3. We need practice when it comes to thanksgiving.

This is especially true for those of us who know “the secret.” I don’t mean to sound like a gnostic. I’m just quoting Paul: “I know how to be brought low, and I know how to abound. In any and every circumstance, I have learned the secret of facing plenty and hunger, abundance and need.” Whoa. Paul, English, please. I don’t think I get it unless he is somehow talking about an iPhone. But Jesus has hope for us and seems to think we can understand what Paul is talking about: “And why are you anxious about clothing? Consider the lilies of the field, how they grow: they neither toil nor spin.”

By “considering the lilies,” Jesus invites us to consider the abundance of diversity and beauty in creation. For example, did you know there are 20,000 species of butterflies in the world? God is inviting us to enjoy His abundance. Compare this to the scarcity mentality of Black Friday and #CyberMonday shopping— I need to get my slice of the good life before someone gets there first!

Thanksgiving: The Road from Scary Scarcity to Non-Anxious Abundance

The road from scary scarcity to a non-anxious abundance is thanksgiving. And the first stop on that road is an overlook to marvel at God’s abundance in creation and see how incredibly rich God is. I’m reminded of the Looking Glass Rock Overlook on the Blue Ridge Parkway. But there’s another stop to make on this road, to continue the analogy. It’s to see Jesus—duh, the Christian answer that is always right. But don’t miss it— we see in Jesus Christ how God wields His great riches and abundance— by sharing them.

Paul’s great “secret” to contentment is Christ. Because of Christ, we may be thankful—not necessarily for everything (who should be thankful for the plight of many children in Africa?). But in everything, we have cause to be thankful! See what Paul does there in 1 Thessalonians 5:18? We are to be thankful in, not always for everything about our circumstances. We may give thanks that God is at work in Africa in many big and small ways. And that ultimately, in Jesus’ coming Kingdom, there will be no more under-nourished, neglected, or impoverished children.

How does Paul sum up “the secret” at the heart of his abundant theology in 2 Corinthians 8:9? “For you know the grace of our Lord Jesus Christ, that though he was rich, yet for your sake he became poor, so that you by his poverty might become rich.”

What Do We Do with Our Riches?

Luke ‪recounts an amazing story of Jesus healing ten diseased men in 17:11-19. The story’s twist occurs at the end when only one person comes to thank him: a Samaritan. The outsider, the Samaritan, responds better to God’s abundant love than the people God has known and loved, the Jews. Jesus often uses outsiders to indict our sense of presumption with God. We can be shocked to wakefulness by the thanksgiving of someone who doesn’t know God as well as us, or so we thought.

I wonder how we as Christians need to be humbled by outsiders or those who wouldn’t call themselves Christians?
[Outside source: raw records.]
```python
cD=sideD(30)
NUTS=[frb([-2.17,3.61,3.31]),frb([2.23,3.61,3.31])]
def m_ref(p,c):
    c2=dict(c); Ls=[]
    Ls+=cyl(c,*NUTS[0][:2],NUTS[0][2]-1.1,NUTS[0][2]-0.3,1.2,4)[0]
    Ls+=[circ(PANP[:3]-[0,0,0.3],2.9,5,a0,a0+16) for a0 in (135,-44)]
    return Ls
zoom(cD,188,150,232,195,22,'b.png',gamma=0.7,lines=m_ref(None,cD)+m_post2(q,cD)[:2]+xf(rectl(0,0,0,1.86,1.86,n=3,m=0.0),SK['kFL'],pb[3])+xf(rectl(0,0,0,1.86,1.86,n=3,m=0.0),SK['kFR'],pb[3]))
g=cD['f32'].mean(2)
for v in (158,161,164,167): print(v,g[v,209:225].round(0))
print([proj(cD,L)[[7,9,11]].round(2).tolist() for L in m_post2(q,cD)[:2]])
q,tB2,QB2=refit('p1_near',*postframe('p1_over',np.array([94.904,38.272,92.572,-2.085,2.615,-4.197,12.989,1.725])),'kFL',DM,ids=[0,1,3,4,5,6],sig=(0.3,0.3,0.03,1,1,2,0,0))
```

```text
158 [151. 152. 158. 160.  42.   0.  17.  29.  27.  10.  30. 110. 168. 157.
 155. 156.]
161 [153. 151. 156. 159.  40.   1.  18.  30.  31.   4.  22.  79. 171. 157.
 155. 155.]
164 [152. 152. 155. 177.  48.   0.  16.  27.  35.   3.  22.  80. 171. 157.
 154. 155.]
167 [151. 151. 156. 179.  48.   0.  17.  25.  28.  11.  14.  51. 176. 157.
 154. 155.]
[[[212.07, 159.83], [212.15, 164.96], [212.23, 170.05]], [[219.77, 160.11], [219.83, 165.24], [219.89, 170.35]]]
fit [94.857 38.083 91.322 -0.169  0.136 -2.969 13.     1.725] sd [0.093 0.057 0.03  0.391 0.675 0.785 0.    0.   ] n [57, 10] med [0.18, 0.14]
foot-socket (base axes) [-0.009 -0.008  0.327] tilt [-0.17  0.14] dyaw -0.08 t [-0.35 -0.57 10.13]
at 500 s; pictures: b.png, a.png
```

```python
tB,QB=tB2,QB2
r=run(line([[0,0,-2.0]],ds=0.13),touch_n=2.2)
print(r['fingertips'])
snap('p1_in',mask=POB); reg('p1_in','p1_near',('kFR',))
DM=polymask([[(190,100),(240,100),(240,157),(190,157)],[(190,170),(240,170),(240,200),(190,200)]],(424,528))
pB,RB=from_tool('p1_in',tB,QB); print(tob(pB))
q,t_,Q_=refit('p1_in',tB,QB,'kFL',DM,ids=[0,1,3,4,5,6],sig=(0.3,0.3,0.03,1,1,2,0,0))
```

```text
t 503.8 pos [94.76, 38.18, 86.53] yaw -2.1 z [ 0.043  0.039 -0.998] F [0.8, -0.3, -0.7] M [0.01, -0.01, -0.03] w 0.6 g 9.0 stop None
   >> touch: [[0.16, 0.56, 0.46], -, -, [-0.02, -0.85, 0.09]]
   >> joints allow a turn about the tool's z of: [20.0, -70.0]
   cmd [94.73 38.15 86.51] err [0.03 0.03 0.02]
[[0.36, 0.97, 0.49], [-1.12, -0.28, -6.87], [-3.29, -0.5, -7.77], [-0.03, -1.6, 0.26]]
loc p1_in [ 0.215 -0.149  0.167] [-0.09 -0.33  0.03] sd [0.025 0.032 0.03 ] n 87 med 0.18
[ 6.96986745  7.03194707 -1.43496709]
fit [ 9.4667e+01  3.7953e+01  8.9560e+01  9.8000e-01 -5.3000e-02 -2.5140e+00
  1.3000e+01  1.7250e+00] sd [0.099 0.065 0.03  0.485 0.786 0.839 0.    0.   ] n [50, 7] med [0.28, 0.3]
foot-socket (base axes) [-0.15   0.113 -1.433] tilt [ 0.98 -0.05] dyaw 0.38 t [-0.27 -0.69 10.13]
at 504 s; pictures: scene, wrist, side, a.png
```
I think of the #OptOutside movement that has so winsomely tried to address the consumerism in our culture, particularly around the Black Friday and #CyberMonday time of year. They have, in a sense, spoken a helpful critique of our lack of thanksgiving. Where is this prophetic voice from the Church that might “subversively” (as Eugene Peterson tends to use the term) point to Christ where there is life abundant? Could this #GivingTuesday be just such an action and prove itself a better deal to our hearts than Black Friday or #CyberMonday? If not, I hope something will show us we are more than unsatisfied consumers of “the good life” marketed to us. And instead, enjoy being well-fed by our Savior and richly blessed to be a blessing.